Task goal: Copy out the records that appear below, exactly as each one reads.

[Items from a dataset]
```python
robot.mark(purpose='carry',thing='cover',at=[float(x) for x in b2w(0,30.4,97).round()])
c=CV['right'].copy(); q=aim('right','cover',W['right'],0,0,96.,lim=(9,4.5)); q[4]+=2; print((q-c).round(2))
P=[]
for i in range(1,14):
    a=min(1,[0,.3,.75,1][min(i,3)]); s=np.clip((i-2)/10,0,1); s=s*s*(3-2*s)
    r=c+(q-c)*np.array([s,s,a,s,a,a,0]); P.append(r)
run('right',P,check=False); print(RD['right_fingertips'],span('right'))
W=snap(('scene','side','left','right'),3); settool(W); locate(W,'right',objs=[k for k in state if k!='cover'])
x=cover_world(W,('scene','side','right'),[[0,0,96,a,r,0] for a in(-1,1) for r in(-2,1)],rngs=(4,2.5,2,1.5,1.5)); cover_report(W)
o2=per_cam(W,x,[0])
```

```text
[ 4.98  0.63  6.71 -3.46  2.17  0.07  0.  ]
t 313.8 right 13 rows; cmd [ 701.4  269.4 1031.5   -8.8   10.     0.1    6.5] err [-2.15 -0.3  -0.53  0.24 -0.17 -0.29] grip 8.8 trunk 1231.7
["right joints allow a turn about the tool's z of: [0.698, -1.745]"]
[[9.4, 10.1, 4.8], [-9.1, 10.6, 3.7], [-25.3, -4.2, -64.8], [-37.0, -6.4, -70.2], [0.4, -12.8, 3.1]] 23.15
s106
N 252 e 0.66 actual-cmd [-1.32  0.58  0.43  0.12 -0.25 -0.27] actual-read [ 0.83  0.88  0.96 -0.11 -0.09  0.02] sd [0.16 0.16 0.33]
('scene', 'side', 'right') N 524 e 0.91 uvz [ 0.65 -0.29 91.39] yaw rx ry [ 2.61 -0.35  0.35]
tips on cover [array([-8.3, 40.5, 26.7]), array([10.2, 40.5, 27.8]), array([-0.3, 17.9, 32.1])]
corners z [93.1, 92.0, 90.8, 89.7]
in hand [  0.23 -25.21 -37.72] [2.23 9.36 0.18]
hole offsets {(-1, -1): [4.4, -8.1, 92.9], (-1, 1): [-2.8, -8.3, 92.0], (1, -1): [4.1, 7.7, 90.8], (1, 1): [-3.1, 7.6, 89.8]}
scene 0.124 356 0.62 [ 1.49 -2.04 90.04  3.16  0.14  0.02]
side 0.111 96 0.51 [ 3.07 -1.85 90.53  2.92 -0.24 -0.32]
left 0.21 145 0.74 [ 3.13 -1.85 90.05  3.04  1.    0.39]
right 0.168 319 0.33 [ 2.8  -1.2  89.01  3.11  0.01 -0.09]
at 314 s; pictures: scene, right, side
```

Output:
```python
robot.mark(purpose='carry',thing='cover',at=[float(x) for x in b2w(0,30.4,97).round()])
c=CV['right'].copy(); q=aim('right','cover',W['right'],0,0,96.,lim=(9,4.5)); q[4]+=2; print((q-c).round(2))
P=[]
for i in range(1,14):
    a=min(1,[0,.3,.75,1][min(i,3)]); s=np.clip((i-2)/10,0,1); s=s*s*(3-2*s)
    r=c+(q-c)*np.array([s,s,a,s,a,a,0]); P.append(r)
run('right',P,check=False); print(RD['right_fingertips'],span('right'))
W=snap(('scene','side','left','right'),3); settool(W); locate(W,'right',objs=[k for k in state if k!='cover'])
x=cover_world(W,('scene','side','right'),[[0,0,96,a,r,0] for a in(-1,1) for r in(-2,1)],rngs=(4,2.5,2,1.5,1.5)); cover_report(W)
o2=per_cam(W,x,[0])
```

```text
[ 4.98  0.63  6.71 -3.46  2.17  0.07  0.  ]
t 313.8 right 13 rows; cmd [ 701.4  269.4 1031.5   -8.8   10.     0.1    6.5] err [-2.15 -0.3  -0.53  0.24 -0.17 -0.29] grip 8.8 trunk 1231.7
["right joints allow a turn about the tool's z of: [0.698, -1.745]"]
[[9.4, 10.1, 4.8], [-9.1, 10.6, 3.7], [-25.3, -4.2, -64.8], [-37.0, -6.4, -70.2], [0.4, -12.8, 3.1]] 23.15
s106
N 252 e 0.66 actual-cmd [-1.32  0.58  0.43  0.12 -0.25 -0.27] actual-read [ 0.83  0.88  0.96 -0.11 -0.09  0.02] sd [0.16 0.16 0.33]
('scene', 'side', 'right') N 524 e 0.91 uvz [ 0.65 -0.29 91.39] yaw rx ry [ 2.61 -0.35  0.35]
tips on cover [array([-8.3, 40.5, 26.7]), array([10.2, 40.5, 27.8]), array([-0.3, 17.9, 32.1])]
corners z [93.1, 92.0, 90.8, 89.7]
in hand [  0.23 -25.21 -37.72] [2.23 9.36 0.18]
hole offsets {(-1, -1): [4.4, -8.1, 92.9], (-1, 1): [-2.8, -8.3, 92.0], (1, -1): [4.1, 7.7, 90.8], (1, 1): [-3.1, 7.6, 89.8]}
scene 0.124 356 0.62 [ 1.49 -2.04 90.04  3.16  0.14  0.02]
side 0.111 96 0.51 [ 3.07 -1.85 90.53  2.92 -0.24 -0.32]
left 0.21 145 0.74 [ 3.13 -1.85 90.05  3.04  1.    0.39]
right 0.168 319 0.33 [ 2.8  -1.2  89.01  3.11  0.01 -0.09]
at 314 s; pictures: scene, right, side
```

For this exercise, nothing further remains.